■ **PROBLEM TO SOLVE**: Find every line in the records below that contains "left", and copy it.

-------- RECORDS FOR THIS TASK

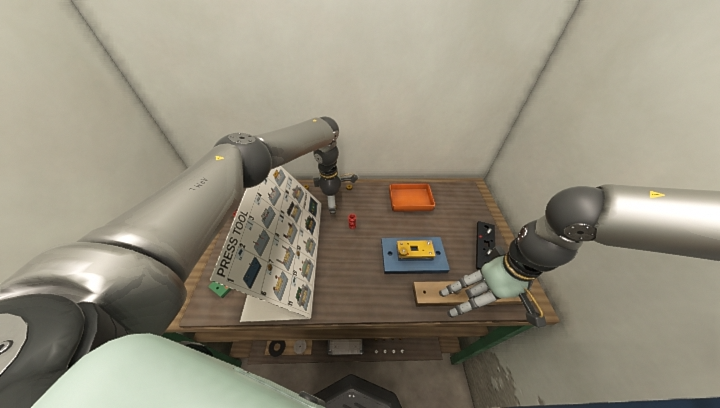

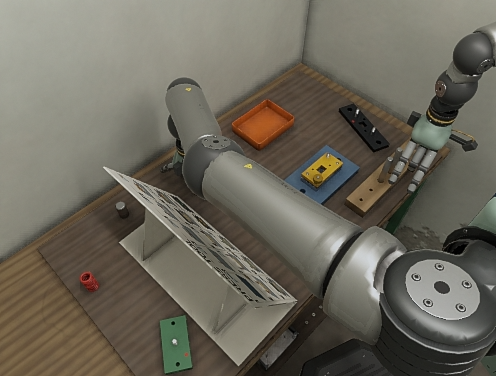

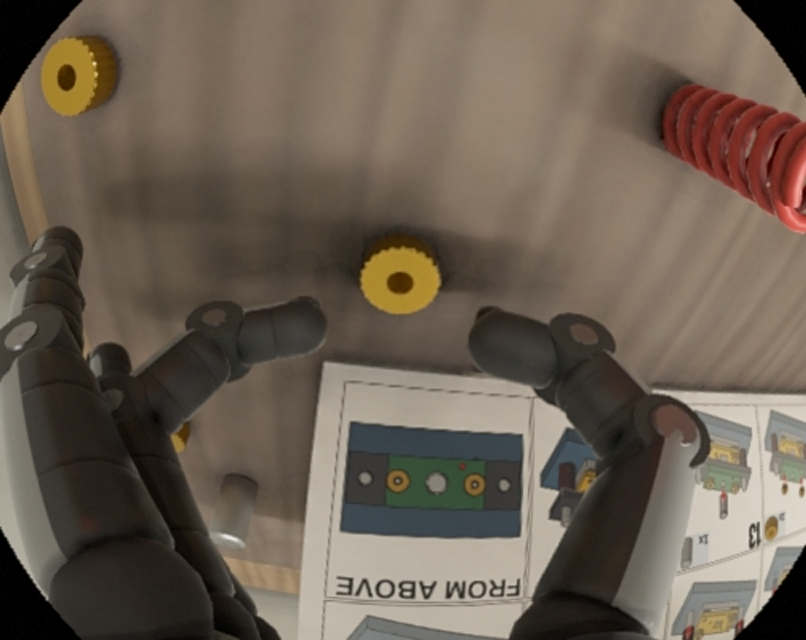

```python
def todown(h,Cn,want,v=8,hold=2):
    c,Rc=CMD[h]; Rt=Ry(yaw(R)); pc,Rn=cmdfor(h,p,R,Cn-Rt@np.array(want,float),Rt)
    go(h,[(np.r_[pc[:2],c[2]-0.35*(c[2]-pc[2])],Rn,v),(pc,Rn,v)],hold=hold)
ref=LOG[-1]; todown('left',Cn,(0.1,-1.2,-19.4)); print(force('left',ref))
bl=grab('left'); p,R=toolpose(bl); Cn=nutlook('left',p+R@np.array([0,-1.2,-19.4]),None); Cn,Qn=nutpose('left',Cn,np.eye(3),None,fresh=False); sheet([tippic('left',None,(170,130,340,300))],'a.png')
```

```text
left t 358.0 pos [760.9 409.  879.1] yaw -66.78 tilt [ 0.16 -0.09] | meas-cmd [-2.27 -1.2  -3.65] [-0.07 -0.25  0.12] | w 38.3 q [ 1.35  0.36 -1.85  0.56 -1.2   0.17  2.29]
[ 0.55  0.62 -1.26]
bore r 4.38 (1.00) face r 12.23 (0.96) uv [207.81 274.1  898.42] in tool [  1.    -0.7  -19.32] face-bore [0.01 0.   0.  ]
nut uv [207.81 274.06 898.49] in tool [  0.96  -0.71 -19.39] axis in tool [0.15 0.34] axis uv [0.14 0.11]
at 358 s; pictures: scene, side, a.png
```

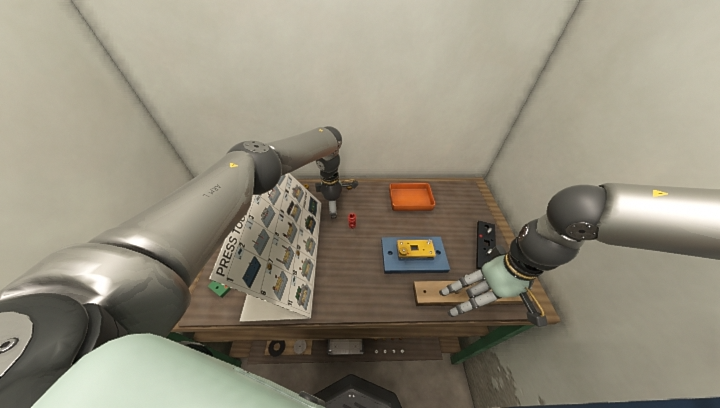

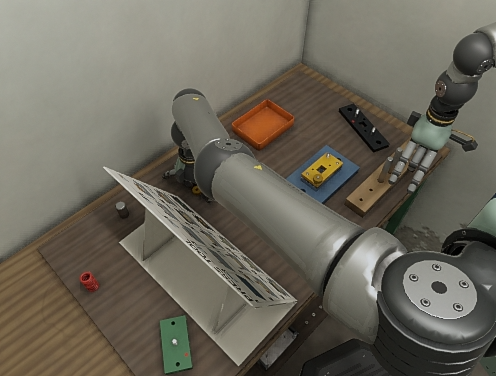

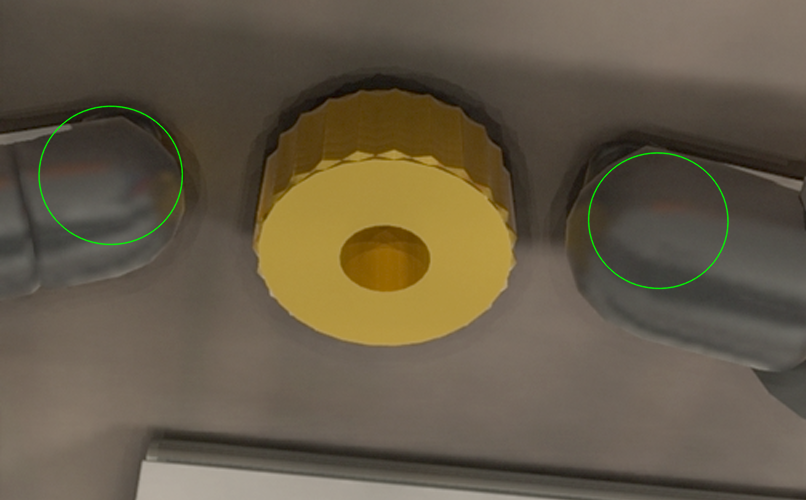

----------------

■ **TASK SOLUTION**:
ref=LOG[-1]; todown('left',Cn,(0.1,-1.2,-19.4)); print(force('left',ref))
bl=grab('left'); p,R=toolpose(bl); Cn=nutlook('left',p+R@np.array([0,-1.2,-19.4]),None); Cn,Qn=nutpose('left',Cn,np.eye(3),None,fresh=False); sheet([tippic('left',None,(170,130,340,300))],'a.png')
left t 358.0 pos [760.9 409.  879.1] yaw -66.78 tilt [ 0.16 -0.09] | meas-cmd [-2.27 -1.2  -3.65] [-0.07 -0.25  0.12] | w 38.3 q [ 1.35  0.36 -1.85  0.56 -1.2   0.17  2.29]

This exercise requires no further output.